Given $X$ metric space and $E$ is any subset of $X$.
If $x$ is a limit point of $E$, for every $\epsilon>0$, prove that neighborhood of x contains infinitely many element
I use the fact that when we have $x$ as a limit point of $E$, we can find a sequence on $E$ that converges to $x$, and because the sequence on $E$ and subset of neighborhood of $x$, we can conclude that neighborhood of $x$ contain infinitely many elements
Does my argument make sense?
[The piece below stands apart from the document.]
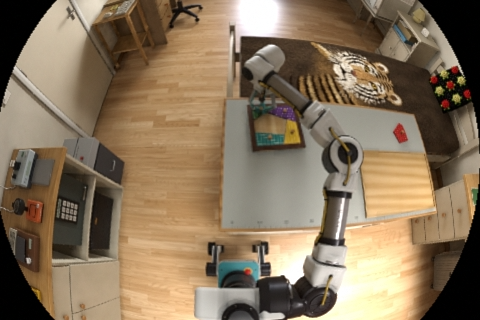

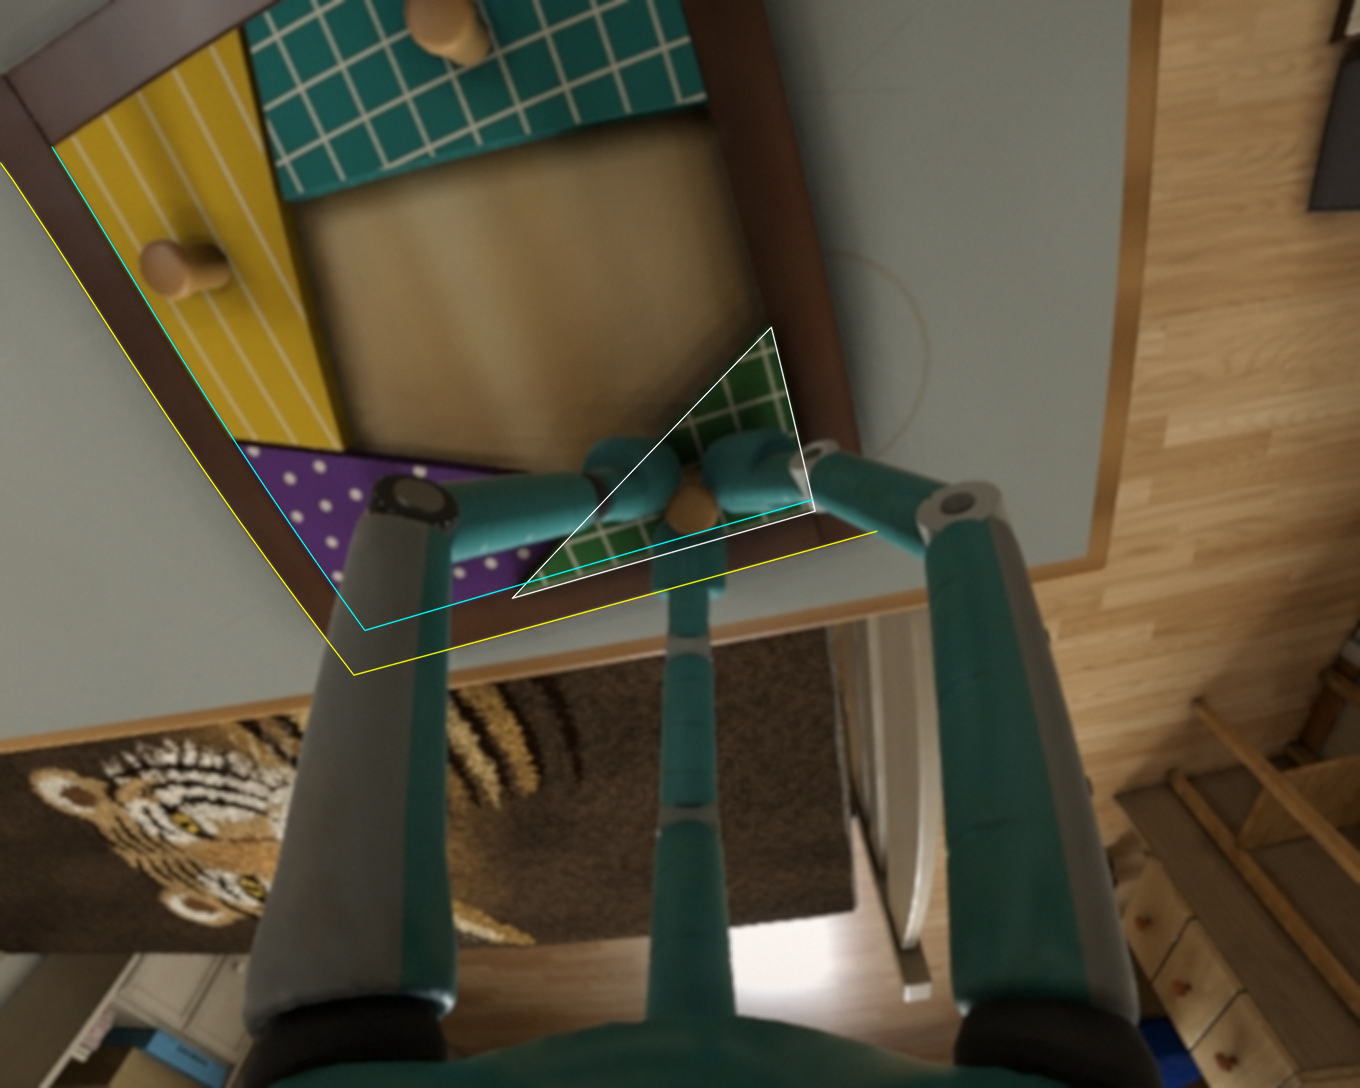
I hope you can tell me if I'm wrong guys
Let $V$ be a neighborhood of $x$. Then there is a $r>0$ such that $B_r(x)\subset V$. Take $N\in\mathbb N$ such that $\frac1N<r$. For each $n\in\mathbb N$, take $x_n\in B_{\frac1{n+N}}(x)\setminus\{x\}$. Then the set $S=\{x_n\,|\,n\in\mathbb N\}$ must be an infinite set; otherwise, let $\varepsilon$ be the smallest distance from $x$ to an element of $S$. Then we would always have $d(x,x_n)\geqslant\varepsilon$, which is impossible, since $d(x,x_n)<\frac1{n+N}$. So, $S$ is an infinite set and $S\subset V$.
In your proof, you did not prove that your sequence has infinitely many distinct elements.